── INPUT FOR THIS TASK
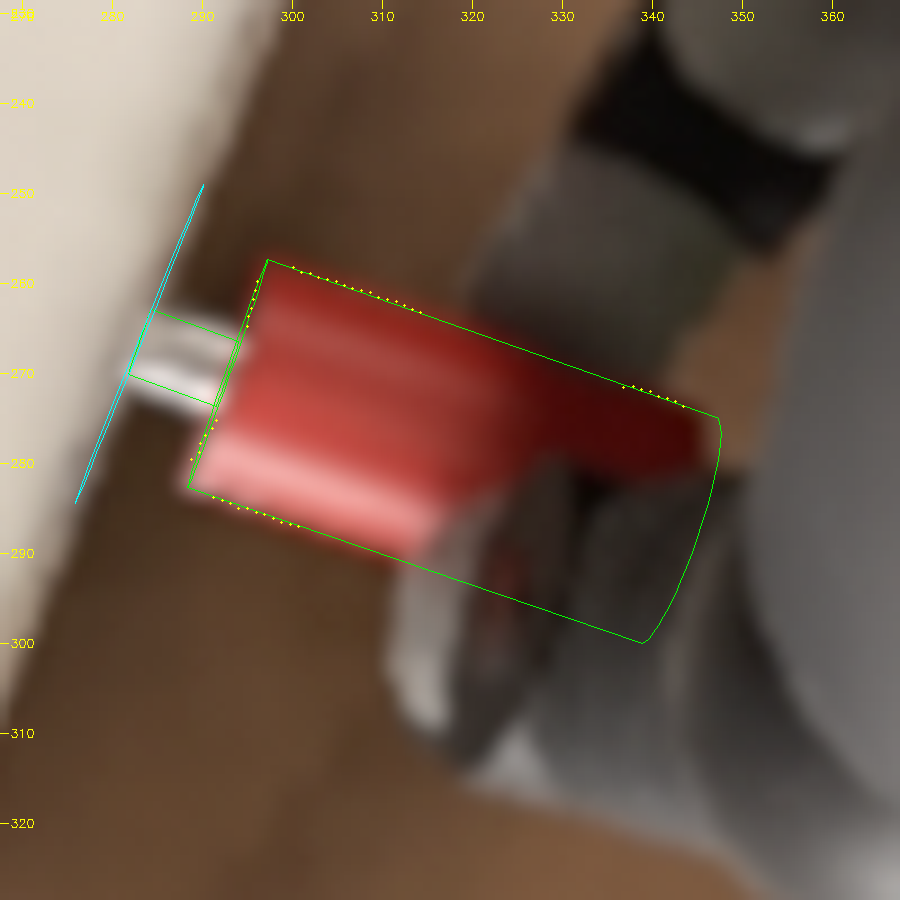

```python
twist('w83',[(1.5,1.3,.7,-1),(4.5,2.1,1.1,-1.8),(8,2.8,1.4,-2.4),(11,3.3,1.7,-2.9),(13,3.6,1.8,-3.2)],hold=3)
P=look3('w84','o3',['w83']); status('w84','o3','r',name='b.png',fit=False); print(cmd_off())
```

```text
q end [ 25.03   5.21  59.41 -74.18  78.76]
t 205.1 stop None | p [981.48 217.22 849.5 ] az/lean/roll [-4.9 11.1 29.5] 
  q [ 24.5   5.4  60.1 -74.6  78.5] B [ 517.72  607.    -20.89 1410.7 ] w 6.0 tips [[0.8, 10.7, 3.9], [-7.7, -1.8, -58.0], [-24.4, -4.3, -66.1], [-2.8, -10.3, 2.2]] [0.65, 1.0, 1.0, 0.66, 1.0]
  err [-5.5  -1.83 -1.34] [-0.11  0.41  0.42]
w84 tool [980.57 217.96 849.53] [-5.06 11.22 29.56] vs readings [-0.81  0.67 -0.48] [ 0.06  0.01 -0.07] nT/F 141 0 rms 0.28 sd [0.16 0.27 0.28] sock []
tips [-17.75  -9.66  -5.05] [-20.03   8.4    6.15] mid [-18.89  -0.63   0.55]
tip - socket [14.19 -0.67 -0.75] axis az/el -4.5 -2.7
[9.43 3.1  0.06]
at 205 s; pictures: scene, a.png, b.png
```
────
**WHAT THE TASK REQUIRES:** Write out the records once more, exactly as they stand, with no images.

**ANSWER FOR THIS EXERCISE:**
```python
twist('w83',[(1.5,1.3,.7,-1),(4.5,2.1,1.1,-1.8),(8,2.8,1.4,-2.4),(11,3.3,1.7,-2.9),(13,3.6,1.8,-3.2)],hold=3)
P=look3('w84','o3',['w83']); status('w84','o3','r',name='b.png',fit=False); print(cmd_off())
```

```text
q end [ 25.03   5.21  59.41 -74.18  78.76]
t 205.1 stop None | p [981.48 217.22 849.5 ] az/lean/roll [-4.9 11.1 29.5] 
  q [ 24.5   5.4  60.1 -74.6  78.5] B [ 517.72  607.    -20.89 1410.7 ] w 6.0 tips [[0.8, 10.7, 3.9], [-7.7, -1.8, -58.0], [-24.4, -4.3, -66.1], [-2.8, -10.3, 2.2]] [0.65, 1.0, 1.0, 0.66, 1.0]
  err [-5.5  -1.83 -1.34] [-0.11  0.41  0.42]
w84 tool [980.57 217.96 849.53] [-5.06 11.22 29.56] vs readings [-0.81  0.67 -0.48] [ 0.06  0.01 -0.07] nT/F 141 0 rms 0.28 sd [0.16 0.27 0.28] sock []
tips [-17.75  -9.66  -5.05] [-20.03   8.4    6.15] mid [-18.89  -0.63   0.55]
tip - socket [14.19 -0.67 -0.75] axis az/el -4.5 -2.7
[9.43 3.1  0.06]
at 205 s; pictures: scene, a.png, b.png
```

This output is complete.